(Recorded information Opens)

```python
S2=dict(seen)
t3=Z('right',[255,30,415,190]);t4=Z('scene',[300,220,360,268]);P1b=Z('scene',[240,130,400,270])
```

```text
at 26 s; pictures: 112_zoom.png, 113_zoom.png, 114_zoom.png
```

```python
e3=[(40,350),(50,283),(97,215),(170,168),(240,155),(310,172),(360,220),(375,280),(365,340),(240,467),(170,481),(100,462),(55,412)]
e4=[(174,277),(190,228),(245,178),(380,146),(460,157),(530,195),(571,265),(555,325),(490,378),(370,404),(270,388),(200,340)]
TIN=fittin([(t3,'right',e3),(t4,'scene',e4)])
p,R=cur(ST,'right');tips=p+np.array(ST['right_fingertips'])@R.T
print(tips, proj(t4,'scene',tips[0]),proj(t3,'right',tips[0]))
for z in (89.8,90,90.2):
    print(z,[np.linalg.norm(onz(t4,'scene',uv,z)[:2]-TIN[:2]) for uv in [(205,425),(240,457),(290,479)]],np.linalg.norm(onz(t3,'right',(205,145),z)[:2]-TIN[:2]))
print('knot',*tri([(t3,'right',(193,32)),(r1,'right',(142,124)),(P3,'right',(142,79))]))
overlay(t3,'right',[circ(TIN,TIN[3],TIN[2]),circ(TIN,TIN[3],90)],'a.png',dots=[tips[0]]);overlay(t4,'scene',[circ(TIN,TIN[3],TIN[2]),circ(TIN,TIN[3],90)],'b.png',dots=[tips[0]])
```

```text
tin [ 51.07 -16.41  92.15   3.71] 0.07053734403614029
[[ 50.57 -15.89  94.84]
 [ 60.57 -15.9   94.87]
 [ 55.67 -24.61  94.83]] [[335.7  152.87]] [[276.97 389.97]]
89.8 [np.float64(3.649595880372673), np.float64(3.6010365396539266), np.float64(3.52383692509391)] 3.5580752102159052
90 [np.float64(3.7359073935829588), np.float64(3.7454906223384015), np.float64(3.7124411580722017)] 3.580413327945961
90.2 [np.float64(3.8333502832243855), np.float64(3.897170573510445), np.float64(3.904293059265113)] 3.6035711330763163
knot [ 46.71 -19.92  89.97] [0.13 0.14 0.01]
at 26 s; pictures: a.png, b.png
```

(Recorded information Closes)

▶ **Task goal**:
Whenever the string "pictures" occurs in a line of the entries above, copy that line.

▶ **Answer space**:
at 26 s; pictures: 112_zoom.png, 113_zoom.png, 114_zoom.png
at 26 s; pictures: a.png, b.png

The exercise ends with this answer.